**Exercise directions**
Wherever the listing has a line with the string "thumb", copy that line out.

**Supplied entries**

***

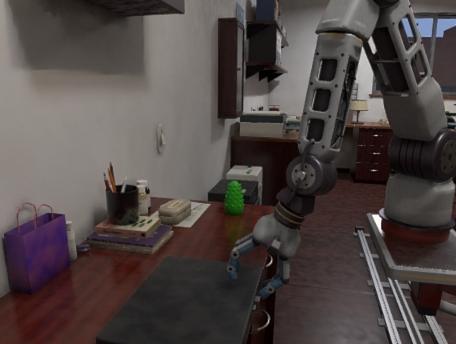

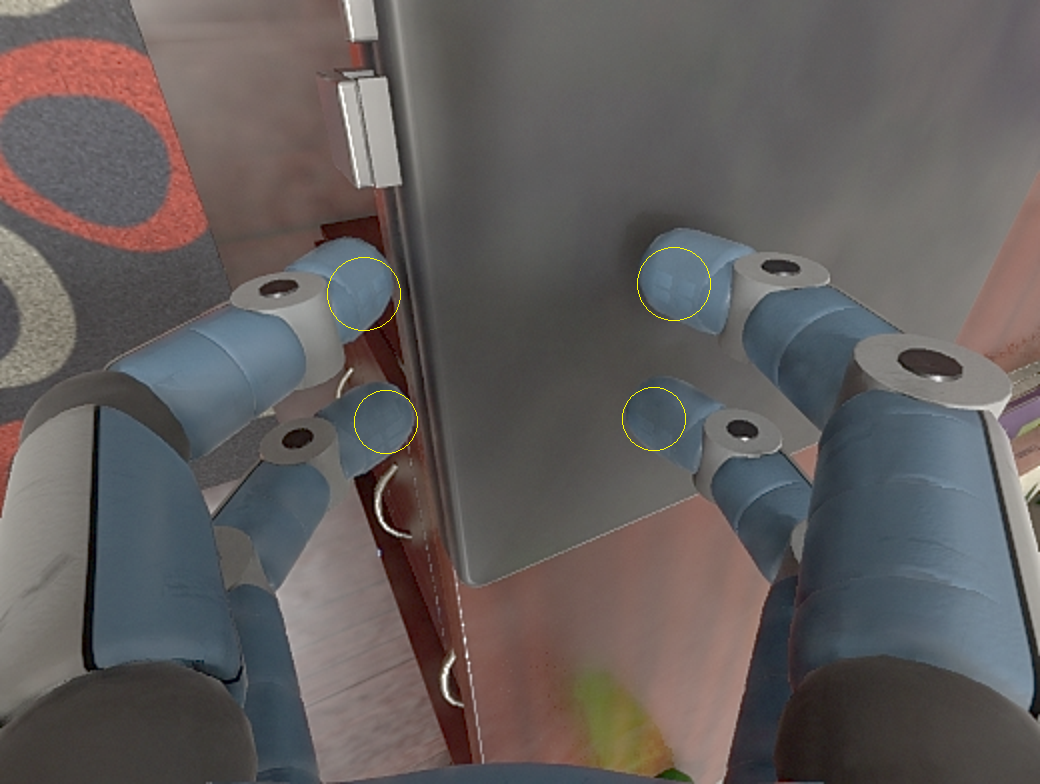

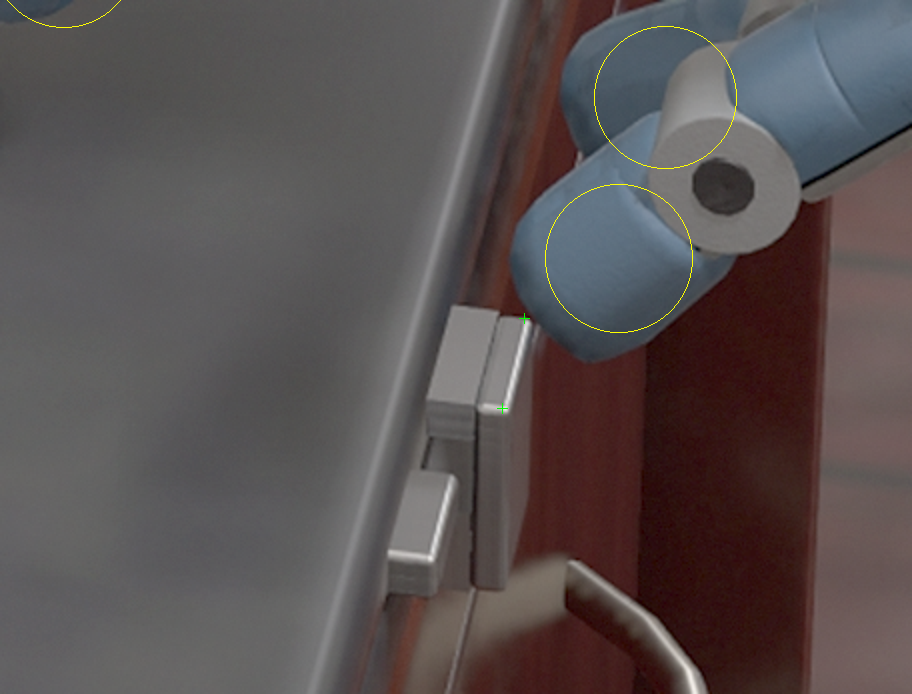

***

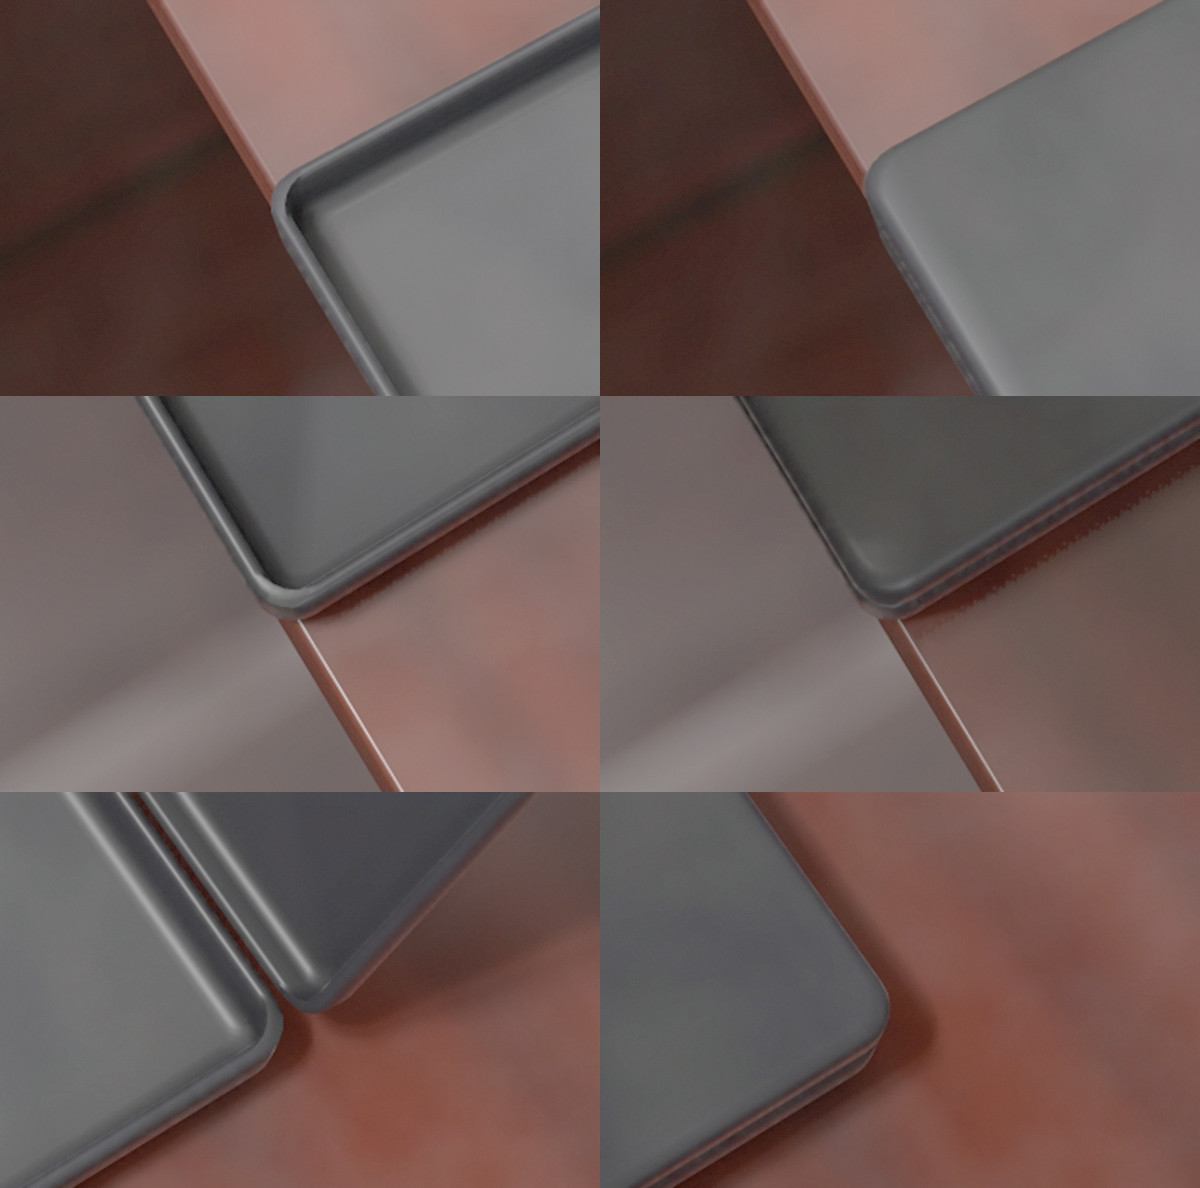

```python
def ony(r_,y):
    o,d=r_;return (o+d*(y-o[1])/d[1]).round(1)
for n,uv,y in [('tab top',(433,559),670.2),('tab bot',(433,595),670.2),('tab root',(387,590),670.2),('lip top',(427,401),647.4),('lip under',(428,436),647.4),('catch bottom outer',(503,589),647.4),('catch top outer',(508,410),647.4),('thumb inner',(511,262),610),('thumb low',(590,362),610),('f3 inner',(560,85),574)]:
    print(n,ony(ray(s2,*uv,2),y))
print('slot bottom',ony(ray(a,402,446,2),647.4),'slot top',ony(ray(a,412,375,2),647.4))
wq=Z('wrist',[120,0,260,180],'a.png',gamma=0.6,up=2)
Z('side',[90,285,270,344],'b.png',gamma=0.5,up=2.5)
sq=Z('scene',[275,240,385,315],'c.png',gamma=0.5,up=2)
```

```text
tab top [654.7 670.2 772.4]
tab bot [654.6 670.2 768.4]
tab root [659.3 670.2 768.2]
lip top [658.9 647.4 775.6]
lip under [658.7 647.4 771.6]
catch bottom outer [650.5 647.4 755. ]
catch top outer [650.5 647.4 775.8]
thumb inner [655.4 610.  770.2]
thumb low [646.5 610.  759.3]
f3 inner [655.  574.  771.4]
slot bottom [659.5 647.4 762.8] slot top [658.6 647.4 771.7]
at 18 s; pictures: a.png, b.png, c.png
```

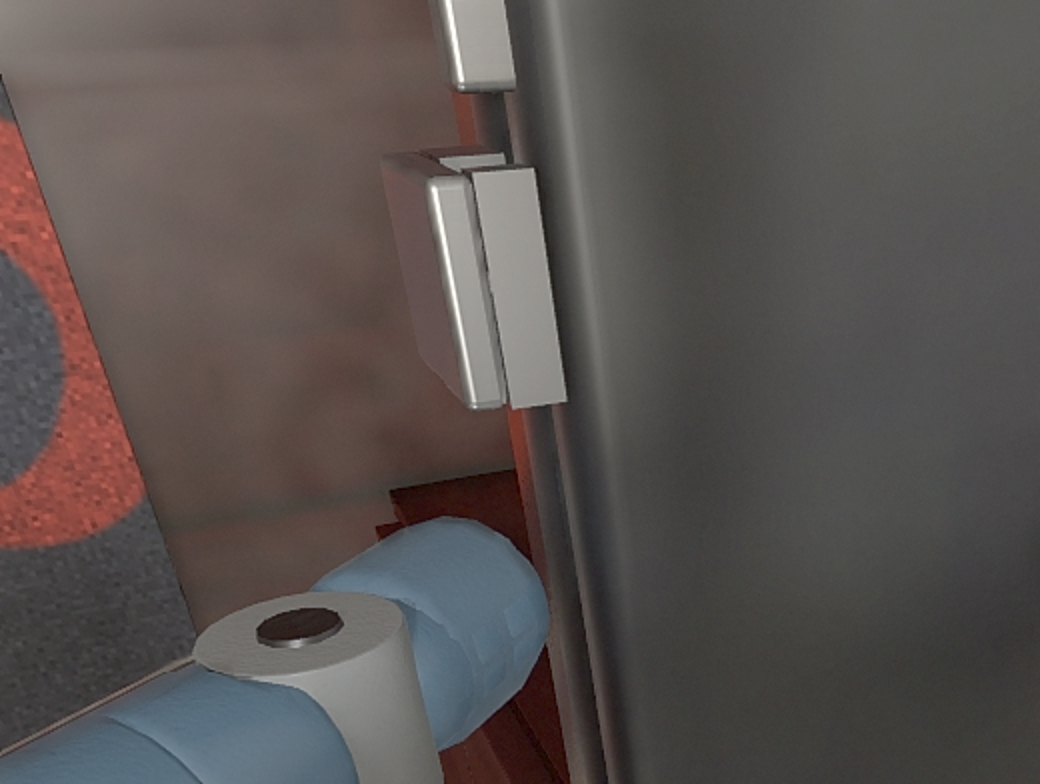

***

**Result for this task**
for n,uv,y in [('tab top',(433,559),670.2),('tab bot',(433,595),670.2),('tab root',(387,590),670.2),('lip top',(427,401),647.4),('lip under',(428,436),647.4),('catch bottom outer',(503,589),647.4),('catch top outer',(508,410),647.4),('thumb inner',(511,262),610),('thumb low',(590,362),610),('f3 inner',(560,85),574)]:
thumb inner [655.4 610.  770.2]
thumb low [646.5 610.  759.3]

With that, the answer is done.